(BSPOT53) Initial Observations on RSV Vaccine Use in Pregnant Patients

Tuesday, August 27, 2024

8:00 AM – 6:00 PM CEST

Location: Foyer 3

Presenting Author(s)

Alex Secora, PhD

Asociate Director of Epidemiology
IQVIA, United States

Co-Author(s)

MG

Michael Goodman, PhD

IQVIA
Falls Church, United States
RT

Rosenie Thelus, PhD

IQVIA
Falls Church, United States

Background: In August 2023 the FDA approved a Respiratory Syncytial Virus (RSV) vaccine (Abrysvo) for use in pregnant patients to prevent lower respiratory tract disease in infants < 6 months of age. It is important to characterize the patient profiles of early adopters of this vaccine in administrative claims data to help inform safety surveillance and pharmacoepidemiology studies.

Objectives: To describe the clinical characteristics of pregnant patients receiving the RSV vaccine

Methods: We used IQVIA LRxDx Open Claims, a payor-agnostic, near real-time medical and pharmacy administrative claims database, to identify pregnant patients receiving the RSV vaccine from August 2023 to December 2023. We used an algorithm developed for the FDA BEST Initiative to identify pregnant patients, and National Drug Codes and Current Procedural Term codes to identify RSV vaccines, and other vaccines. For preliminary comparative analyses we created unvaccinated pregnancy cohorts for 2022 and 2023 separately, and matched on maternal age, pregnancy start date (+/- 15 days), and U.S. state.
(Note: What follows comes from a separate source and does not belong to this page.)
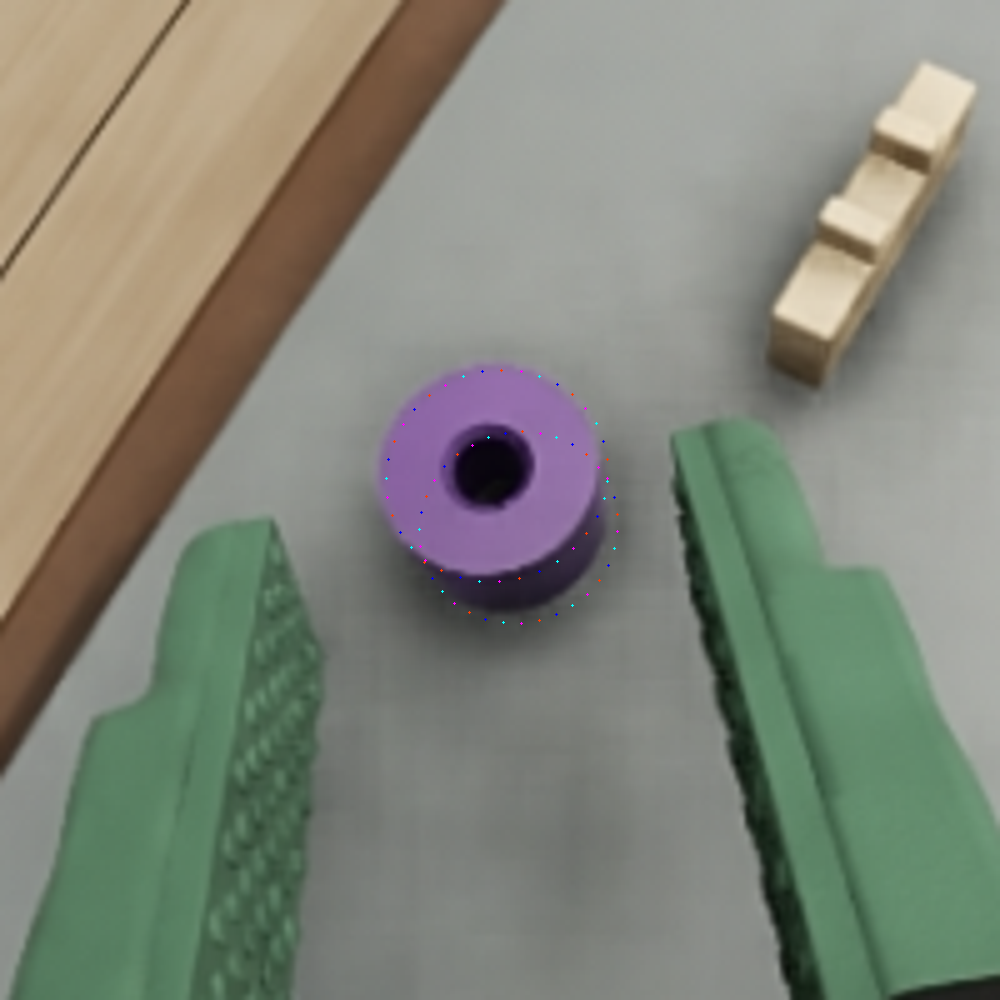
Results: There were 327,756 pregnant patients during the study period, with 9,615 (~3%) receiving the vaccine. The mean age (32.8 years old) of the vaccinated was slightly older than all pregnant patients (29.5); there were no real trends from a geographic perspective. Of those vaccinated, ~35% and ~43% had an influenza vaccine and Tdap vaccine, respectively; this is considerably higher than for pregnant patients in prior years (2016-2022), ranging from 10-16% for influenza and 20-23% for Tdap, with notable drops post COVID-19 for influenza. When comparing the vaccinated cohort to matched cohorts of unvaccinated pregnant patients in both 2022 and 2023, codes suggestive of high-risk pregnancy were observed in relatively equal proportions regardless of vaccination status. Some conditions like gestational diabetes and elderly primigravida were notably more common in the vaccinated cohort.

Conclusions: We are beginning to understand the patient profile associated with early adopters of the RSV vaccine in pregnant patients. Code-based characterizations in large administrate claims data can help inform RSV vaccine surveillance, particularly in the development of reliable and valid outcome background rates.